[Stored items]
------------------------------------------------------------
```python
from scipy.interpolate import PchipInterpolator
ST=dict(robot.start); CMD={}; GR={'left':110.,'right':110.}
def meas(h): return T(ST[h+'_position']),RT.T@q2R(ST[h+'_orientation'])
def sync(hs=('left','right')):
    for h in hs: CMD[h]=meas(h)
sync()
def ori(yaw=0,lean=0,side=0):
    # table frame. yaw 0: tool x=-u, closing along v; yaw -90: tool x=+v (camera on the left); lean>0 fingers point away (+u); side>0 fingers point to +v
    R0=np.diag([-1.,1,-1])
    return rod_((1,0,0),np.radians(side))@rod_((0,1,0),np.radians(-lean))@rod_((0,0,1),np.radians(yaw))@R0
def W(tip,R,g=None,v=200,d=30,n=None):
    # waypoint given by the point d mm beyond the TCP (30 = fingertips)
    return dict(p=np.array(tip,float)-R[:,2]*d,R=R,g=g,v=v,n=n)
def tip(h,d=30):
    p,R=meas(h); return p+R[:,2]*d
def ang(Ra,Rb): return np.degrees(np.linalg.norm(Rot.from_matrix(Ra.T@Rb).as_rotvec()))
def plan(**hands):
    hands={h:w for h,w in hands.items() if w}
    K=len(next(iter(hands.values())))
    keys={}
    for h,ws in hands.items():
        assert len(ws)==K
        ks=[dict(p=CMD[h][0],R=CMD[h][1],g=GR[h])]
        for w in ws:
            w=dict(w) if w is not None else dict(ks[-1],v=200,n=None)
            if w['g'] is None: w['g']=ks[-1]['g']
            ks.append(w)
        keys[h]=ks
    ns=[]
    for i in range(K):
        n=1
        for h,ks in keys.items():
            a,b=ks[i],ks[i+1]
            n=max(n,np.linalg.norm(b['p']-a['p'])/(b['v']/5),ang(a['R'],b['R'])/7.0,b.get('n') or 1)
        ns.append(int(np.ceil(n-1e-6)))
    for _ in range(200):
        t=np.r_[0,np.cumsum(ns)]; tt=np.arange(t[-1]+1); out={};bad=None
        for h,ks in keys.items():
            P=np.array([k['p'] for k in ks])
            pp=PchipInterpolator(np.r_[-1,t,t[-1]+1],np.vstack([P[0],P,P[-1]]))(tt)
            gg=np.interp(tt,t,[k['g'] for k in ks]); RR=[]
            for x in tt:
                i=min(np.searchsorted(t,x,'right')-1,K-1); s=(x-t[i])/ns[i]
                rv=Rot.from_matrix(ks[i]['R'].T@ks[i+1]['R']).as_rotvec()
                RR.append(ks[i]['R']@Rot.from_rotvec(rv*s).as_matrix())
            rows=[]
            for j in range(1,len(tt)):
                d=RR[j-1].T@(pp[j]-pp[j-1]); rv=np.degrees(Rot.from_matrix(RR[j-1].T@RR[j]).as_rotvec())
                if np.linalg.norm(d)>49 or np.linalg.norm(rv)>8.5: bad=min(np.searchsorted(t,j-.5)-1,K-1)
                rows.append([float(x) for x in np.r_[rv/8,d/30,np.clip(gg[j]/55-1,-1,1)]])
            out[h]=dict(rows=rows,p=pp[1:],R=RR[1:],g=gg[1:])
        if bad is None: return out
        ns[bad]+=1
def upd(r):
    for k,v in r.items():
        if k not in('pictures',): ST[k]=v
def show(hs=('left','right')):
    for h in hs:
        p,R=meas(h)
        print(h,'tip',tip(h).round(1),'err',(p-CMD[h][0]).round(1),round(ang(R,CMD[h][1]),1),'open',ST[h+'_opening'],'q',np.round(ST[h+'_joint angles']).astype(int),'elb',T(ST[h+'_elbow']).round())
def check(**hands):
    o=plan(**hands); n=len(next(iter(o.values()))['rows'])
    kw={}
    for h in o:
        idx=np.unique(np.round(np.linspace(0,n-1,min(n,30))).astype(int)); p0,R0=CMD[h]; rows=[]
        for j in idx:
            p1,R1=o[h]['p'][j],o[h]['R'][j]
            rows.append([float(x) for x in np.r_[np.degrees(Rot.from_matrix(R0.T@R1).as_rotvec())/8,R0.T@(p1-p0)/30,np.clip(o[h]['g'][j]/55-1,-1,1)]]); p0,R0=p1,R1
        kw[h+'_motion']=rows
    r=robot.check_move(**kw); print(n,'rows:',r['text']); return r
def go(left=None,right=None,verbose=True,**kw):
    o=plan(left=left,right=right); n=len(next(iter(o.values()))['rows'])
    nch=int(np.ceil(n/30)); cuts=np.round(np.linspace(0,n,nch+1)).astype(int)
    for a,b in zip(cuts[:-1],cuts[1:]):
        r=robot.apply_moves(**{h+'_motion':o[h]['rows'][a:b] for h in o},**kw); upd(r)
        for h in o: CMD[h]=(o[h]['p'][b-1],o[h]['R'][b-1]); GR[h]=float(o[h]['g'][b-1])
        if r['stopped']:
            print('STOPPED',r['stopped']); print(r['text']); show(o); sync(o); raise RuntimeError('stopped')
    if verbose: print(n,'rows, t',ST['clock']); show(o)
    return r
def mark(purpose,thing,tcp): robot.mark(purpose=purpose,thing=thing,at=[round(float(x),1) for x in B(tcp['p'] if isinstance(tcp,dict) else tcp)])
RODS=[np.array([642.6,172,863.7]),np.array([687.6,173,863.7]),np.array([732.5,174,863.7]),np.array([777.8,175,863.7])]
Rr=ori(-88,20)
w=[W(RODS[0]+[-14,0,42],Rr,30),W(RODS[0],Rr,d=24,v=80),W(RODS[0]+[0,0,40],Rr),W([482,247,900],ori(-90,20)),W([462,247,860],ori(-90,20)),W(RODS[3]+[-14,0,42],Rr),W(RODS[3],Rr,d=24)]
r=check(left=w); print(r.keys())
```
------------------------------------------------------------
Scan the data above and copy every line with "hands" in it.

def plan(**hands):
    hands={h:w for h,w in hands.items() if w}
    K=len(next(iter(hands.values())))
    for h,ws in hands.items():
def check(**hands):
    o=plan(**hands); n=len(next(iter(o.values()))['rows'])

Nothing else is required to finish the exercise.